Но стихи она обычно подписывала своим именем, и тем не менее они от мужского лица. Возможно, объяснение этому содержится в ее последней незавершенной поэме «Последний крут (и новый Дант в аду)». Сюжет поэмы такой: некая душа блуждает по аду в поисках души своего прежде умершего любимого мужа, чтобы воссоединиться с ней, и в конце концов отыскивает ее в раю. В аду она встречается с новым Дантом, потомком Алигьери, который решил повторить его путь в царство мертвых, и рассказывает ему о своей земной жизни, о муже, о друзьях и говорит одну интересную вещь, среди других, тоже интересных. Она говорит, что на земле была поэтом и женщиной, но когда садились писать, чувствовала себя мужчиной.

* * *

«Никогда я не умела писать стихов, – делилась Гиппиус с Ходасевичем в 1926 году. – Это очень точно: не умела. Как не умею мостовую мостить. Если и писала, то всякий раз, – по выражению Бунина, – „с большими слезами, папаша“. Уж когда было не отвертеться». Стихи писались сами. Но с прозой все обстояло иначе. Прозу, как и критику, Гиппиус писать умела, это был ее ежедневный хлеб, ее ремесло. Она писала романы, повести, рассказы, значительная часть которых, не включенная ею в отдельные издания, осталась в дореволюционных и эмигрантских журналах и газетах.
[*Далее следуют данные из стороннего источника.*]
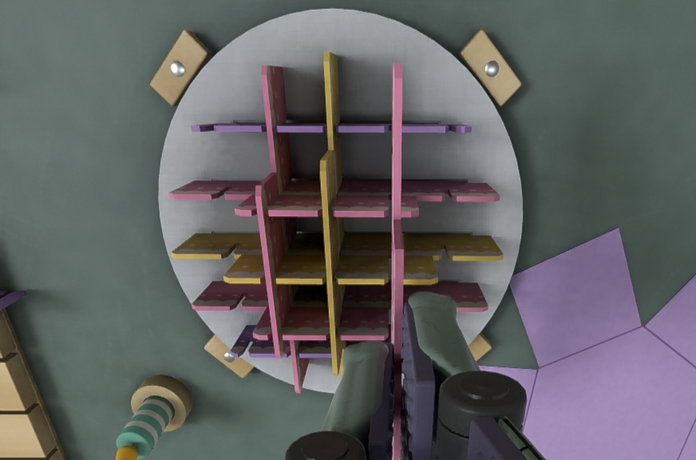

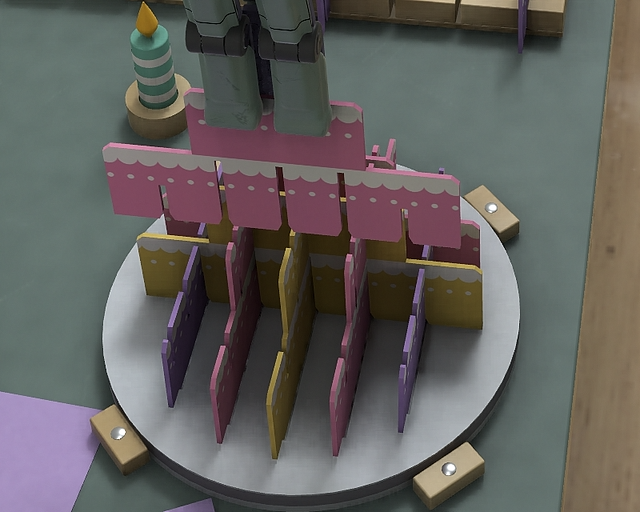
Прозаическое наследие Гиппиус обширно и художественно неравноценно. Наряду с бесспорными удачами есть вещи и очень средние. Несмотря на глубину и серьезность замысла, ее прозаические произведения зачастую страдают откровенной небрежностью в исполнении. Художественная ткань повествования местами истончается и сквозь нее проступает арматура мыслительного каркаса, обнаруживая, что повествование разворачивается не по законам свободного художества, а движется волей автора.
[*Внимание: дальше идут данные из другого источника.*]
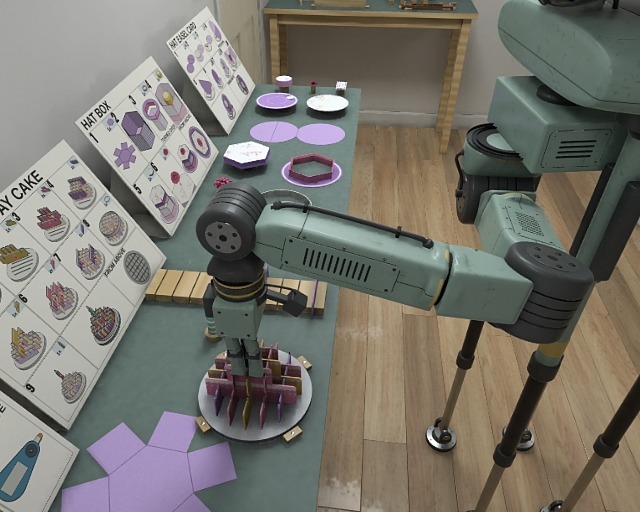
Вместе с тем в ее прозе вырисовывается довольно цельная и самобытная система взглядов. В раннем творчестве Гиппиус настойчиво утверждает мысль о самозаконности мира человеческих желаний и идеальных устремлений, смутных, неясных, неуловимых. Ими живет и питается душа. Отказавшись от них и уступив «реальной» жизни, человек живет привычкой жить, обрекая себя на раннюю старость (повесть «Мисс Мэй», 1896). В повести «Сумерки духа» (1902) излагается своеобразная метафизика «любви к Третьему» – нужно любить не для себя, не для другого и не для совместного счастья, а ради Бога, обретая в любви духовное зрение, «бесконечность».
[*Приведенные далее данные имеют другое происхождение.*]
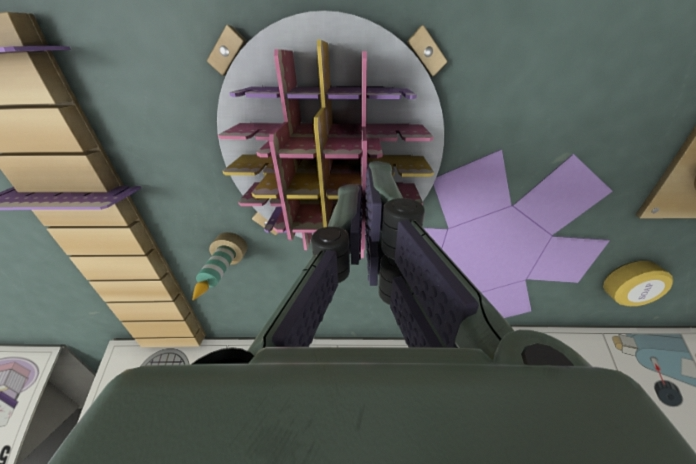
Роман «Чертова кукла» (1911), где Гиппиус обращается к исследованию «психологии зла», продолжает русскую традицию идеологического романа с галереей общественных типов. Разложение русской действительности показано через восприятие героя, порожденного этим разложением, обаятельного, пленительного красавца, исповедующего вульгарный вариант ницшеанский морали. В романе «Роман-царевич» (1912), в котором заметно влияние «Бесов» Достоевского, Гиппиус моделирует народно-религиозную революцию, где соединяются общественные и религиозные идеалы; безрелигиозная революция, по мысли Гиппиус, обречена на поражение даже в случае ее видимой победы, поскольку, не будучи укорененной в высшем порядке вещей, она не в состоянии воплотить и те общественные идеалы, под знаменами которых затевалась.